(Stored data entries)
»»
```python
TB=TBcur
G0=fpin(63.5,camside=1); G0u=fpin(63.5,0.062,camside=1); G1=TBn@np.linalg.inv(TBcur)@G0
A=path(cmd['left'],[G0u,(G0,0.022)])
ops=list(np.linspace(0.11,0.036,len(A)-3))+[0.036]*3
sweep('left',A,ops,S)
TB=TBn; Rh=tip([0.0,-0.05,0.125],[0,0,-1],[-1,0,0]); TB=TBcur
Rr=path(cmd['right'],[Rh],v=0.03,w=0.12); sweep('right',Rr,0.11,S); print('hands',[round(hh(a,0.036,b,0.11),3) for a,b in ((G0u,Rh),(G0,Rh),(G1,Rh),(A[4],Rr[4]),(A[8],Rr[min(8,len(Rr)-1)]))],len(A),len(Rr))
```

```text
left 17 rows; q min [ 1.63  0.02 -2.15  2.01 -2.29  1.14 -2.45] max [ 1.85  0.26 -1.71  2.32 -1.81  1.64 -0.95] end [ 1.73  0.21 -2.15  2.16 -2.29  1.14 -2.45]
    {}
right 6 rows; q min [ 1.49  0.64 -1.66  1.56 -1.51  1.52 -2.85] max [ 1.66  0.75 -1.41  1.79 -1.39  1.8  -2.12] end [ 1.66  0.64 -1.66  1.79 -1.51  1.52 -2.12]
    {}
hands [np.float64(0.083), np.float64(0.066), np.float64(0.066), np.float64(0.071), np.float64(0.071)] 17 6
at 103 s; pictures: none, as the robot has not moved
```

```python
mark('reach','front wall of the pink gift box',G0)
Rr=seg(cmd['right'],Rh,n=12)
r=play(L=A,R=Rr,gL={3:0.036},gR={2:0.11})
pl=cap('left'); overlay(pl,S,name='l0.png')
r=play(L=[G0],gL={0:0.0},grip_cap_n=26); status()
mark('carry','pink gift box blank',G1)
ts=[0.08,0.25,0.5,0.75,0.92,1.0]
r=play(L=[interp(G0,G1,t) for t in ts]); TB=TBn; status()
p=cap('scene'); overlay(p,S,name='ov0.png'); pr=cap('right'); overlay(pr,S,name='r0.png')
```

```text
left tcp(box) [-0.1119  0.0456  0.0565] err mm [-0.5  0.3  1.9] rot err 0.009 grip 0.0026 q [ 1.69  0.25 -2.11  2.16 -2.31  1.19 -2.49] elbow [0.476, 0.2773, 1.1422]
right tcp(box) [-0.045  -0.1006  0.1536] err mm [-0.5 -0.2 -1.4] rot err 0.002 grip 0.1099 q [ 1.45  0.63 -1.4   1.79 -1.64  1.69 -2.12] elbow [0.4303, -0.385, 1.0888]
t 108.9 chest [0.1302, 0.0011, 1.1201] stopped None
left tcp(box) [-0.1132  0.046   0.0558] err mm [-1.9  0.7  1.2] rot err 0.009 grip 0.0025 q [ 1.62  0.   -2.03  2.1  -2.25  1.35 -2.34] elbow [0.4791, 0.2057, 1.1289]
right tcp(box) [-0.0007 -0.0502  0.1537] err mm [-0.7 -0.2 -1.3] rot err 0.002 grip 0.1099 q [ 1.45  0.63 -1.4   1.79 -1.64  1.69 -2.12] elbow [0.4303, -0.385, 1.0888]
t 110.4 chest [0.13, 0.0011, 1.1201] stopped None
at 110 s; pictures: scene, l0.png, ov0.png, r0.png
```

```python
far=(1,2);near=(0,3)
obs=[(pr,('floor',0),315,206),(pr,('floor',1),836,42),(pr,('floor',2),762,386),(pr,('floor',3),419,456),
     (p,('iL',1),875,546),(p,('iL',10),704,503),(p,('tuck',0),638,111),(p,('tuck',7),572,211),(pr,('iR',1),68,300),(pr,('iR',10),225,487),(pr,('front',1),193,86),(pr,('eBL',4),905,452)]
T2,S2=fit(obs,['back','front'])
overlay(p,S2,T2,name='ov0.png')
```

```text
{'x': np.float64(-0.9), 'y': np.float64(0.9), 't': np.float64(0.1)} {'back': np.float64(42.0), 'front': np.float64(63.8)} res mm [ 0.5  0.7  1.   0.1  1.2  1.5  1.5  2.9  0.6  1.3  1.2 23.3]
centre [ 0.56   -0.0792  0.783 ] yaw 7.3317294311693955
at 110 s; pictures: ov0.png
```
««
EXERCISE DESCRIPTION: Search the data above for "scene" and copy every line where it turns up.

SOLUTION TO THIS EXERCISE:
p=cap('scene'); overlay(p,S,name='ov0.png'); pr=cap('right'); overlay(pr,S,name='r0.png')
at 110 s; pictures: scene, l0.png, ov0.png, r0.png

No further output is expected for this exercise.